Manual segmentation of a brain tumor from MRI images is a very time consuming method and performance is highly dependent on the experience of the physician. Therefore, automatic brain tumor segmentation from MRI images using deep learning methods enables efficient tumor detection. In this study, a CNN-based U-Net model was used for brain tumor segmentation.
In the first phase of the project, a model that performs full tumor segmentation, and in the second phase, another model that segments different areas of the tumor was successfully created. Finally, the prediction images were combined and the results were compared.

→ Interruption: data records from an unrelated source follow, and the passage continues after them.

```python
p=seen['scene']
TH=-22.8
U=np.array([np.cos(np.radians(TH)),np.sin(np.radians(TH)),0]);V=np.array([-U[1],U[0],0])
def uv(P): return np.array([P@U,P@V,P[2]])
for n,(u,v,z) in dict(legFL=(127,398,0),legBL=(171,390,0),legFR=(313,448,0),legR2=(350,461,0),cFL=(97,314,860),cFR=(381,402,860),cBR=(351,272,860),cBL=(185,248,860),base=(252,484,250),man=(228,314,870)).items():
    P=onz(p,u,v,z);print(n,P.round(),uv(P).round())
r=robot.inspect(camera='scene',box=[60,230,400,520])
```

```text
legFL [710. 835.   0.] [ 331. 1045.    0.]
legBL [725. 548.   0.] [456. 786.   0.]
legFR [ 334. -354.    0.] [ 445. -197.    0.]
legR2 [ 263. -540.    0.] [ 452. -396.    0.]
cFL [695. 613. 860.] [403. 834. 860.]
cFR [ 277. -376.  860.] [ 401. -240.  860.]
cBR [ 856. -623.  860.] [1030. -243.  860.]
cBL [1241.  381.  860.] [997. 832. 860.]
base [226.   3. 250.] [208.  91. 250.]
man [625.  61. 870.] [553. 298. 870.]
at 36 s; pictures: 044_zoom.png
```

Different areas of the tumor in the segmentation images in the training data were observed by separating them from the segmentation image. These different areas of the tumor have numerical values on the segmentation images. These numerical values are 1 for Edema, 2 for Expanding Tumor, and 4 for Necrosis:
The data set contains 462 data, 335 of which are training and 127 are validation. Each data consists of four different types of images for the same image as Flair, T1, T1c and T2. In addition, there is an original segmentation image.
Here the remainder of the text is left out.